Un assaillant qui déambule « en toute sérénité » sur une plage, kalachnikov en mains, et un agent de sécurité qui abandonne son arme à un civil : des témoins du carnage racontent le drame.
Amir Ben Hadj Hassine habite à deux pas de la plage de l’hôtel Riu Imperial Marhaba à Port El Kantaoui, à environ 140 km au sud de Tunis. Vendredi, lorsque le tireur, un étudiant tunisien selon les autorités, a dégainé son arme cachée dans un parasol et commencé à tirer sur les touristes, il s’est précipité sur place. « Entre le début des tirs jusqu’à ce qu’il soit mort, il s’est écoulé 40, 45 minutes », estime le jeune homme de 22 ans, encore choqué par l’image des corps sans vie sur la plage. Trente-huit personnes ont été tuées dans cette attaque.
Malek, 16 ans, dit avoir assisté à la scène depuis le début. « J’étais à la plage. J’ai vu le mec déposer son parasol sur le sable puis s’accroupir, dans la même position que quelqu’un qui creuse pour installer son parasol. Mais tout d’un coup, il a pris une kalachnikov et a commencé à tirer sur le sable, raconte l’adolescent. Tout le monde s’est levé pour voir ce qui se passait, puis on l’a vu tirer sur les touristes avec un grand sourire. On est parti en courant pour se cacher, alors que lui se dirigeait vers l’hôtel Imperial. »
Seif, 21 ans, se rappelle d’une scène « incroyable ». « Le type était très à l’aise, on aurait dit qu’il dansait ou qu’il écoutait de la musique en marchant ». « A un moment, on s’est trouvé très proche de lui, mais il n’a pas tiré sur nous. Il s’est contenté de nous dire ‘allez-vous-en, je ne suis pas venu pour vous' », poursuit-il. Plusieurs témoignages disent la même chose : le tireur a essentiellement visé les touristes. Sept Tunisiens ont cependant été blessés, selon le ministère de la Santé.

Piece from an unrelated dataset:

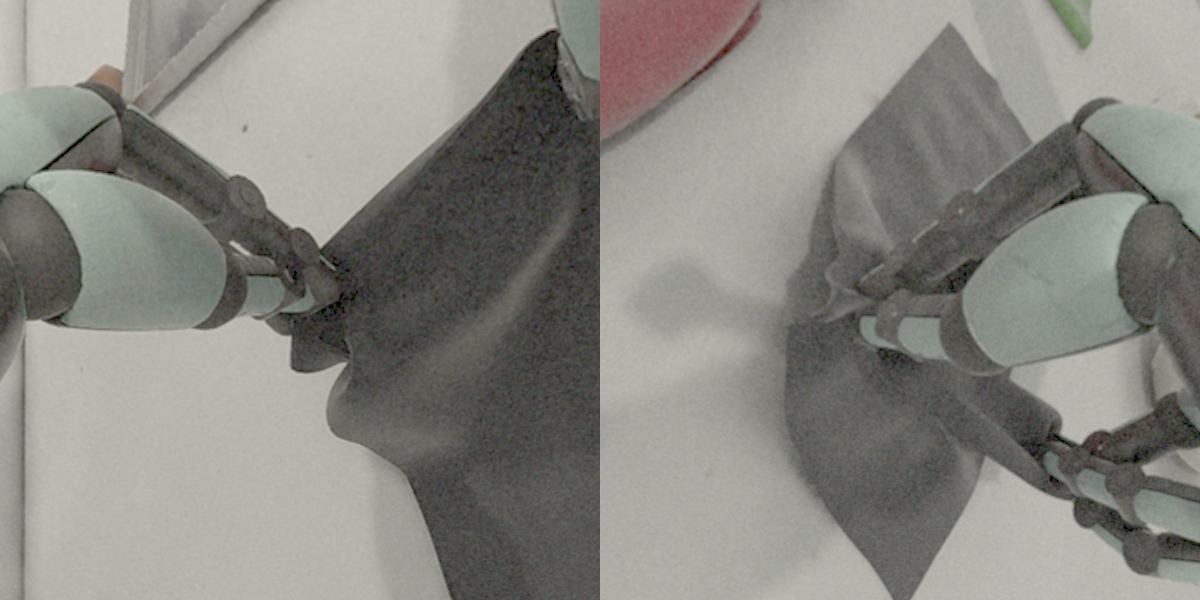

Après avoir tiré sur des personnes allongées sur des transats à la plage, le tireur, identifié par les autorités tunisiennes comme Seifeddine Rezgui, né en 1992 et étudiant à Kairouan (centre), s’est dirigé vers l’hôtel.
« Laisse-moi le tuer »
« J’ai vu le mec entrer tranquillement, en toute sérénité dans l’hôtel », se souvient Amir. A peu près à ce moment-là, « une vedette est venue depuis la mer, avec deux agents de sécurité à son bord, dont l’un était armé ». « Ils n’ont pas voulu descendre dans un premier temps » parce que le nombre d’assaillants était encore inconnu. « On a demandé à l’agent armé d’entrer dans l’hôtel, on le poussait mais il avait peur et n’a pas tiré », assure encore Amir. « Alors un animateur lui a pris son arme et a essayé de tirer de loin sur le terroriste. Mais l’arme n’a pas fonctionné ».
Seif a lui aussi assisté à cette scène. « L’animateur a pris l’arme du policier et a foncé vers l’hôtel pour tuer le tireur. Il a dit au policier ‘donne-moi ton arme, laisse-moi le tuer' ». Hassen, responsable des parachutes à l’hôtel Mouradi, sur la même plage, était sur place avec des clients au moment de l’attentat. Sa version diffère légèrement : il se rappelle avoir « vu l’agent de sécurité reculer en heurtant un parasol ». « Il est tombé et un citoyen a pris son arme » pour essayer de « tirer sur le terroriste ».
Quelques minutes plus tard, Amir a vu le terroriste revenir sur la plage et passer devant trois hôtels sans être inquiété. « J’étais choqué de ne pas voir la police alors que la région est encerclée par les postes de police et qu’il y a d’habitude des patrouilles régulières. […] Bien sûr qu’il y a un problème, car ils ne sont pas venus à temps », accuse-t-il.
Le porte-parole du ministère de l’Intérieur, Mohamed Ali Aroui, a refusé de commenter ces affirmations en arguant de l’enquête en cours, tout en tenant à dire que les renforts étaient arrivés « sept à huit minutes » après le début de l’attaque.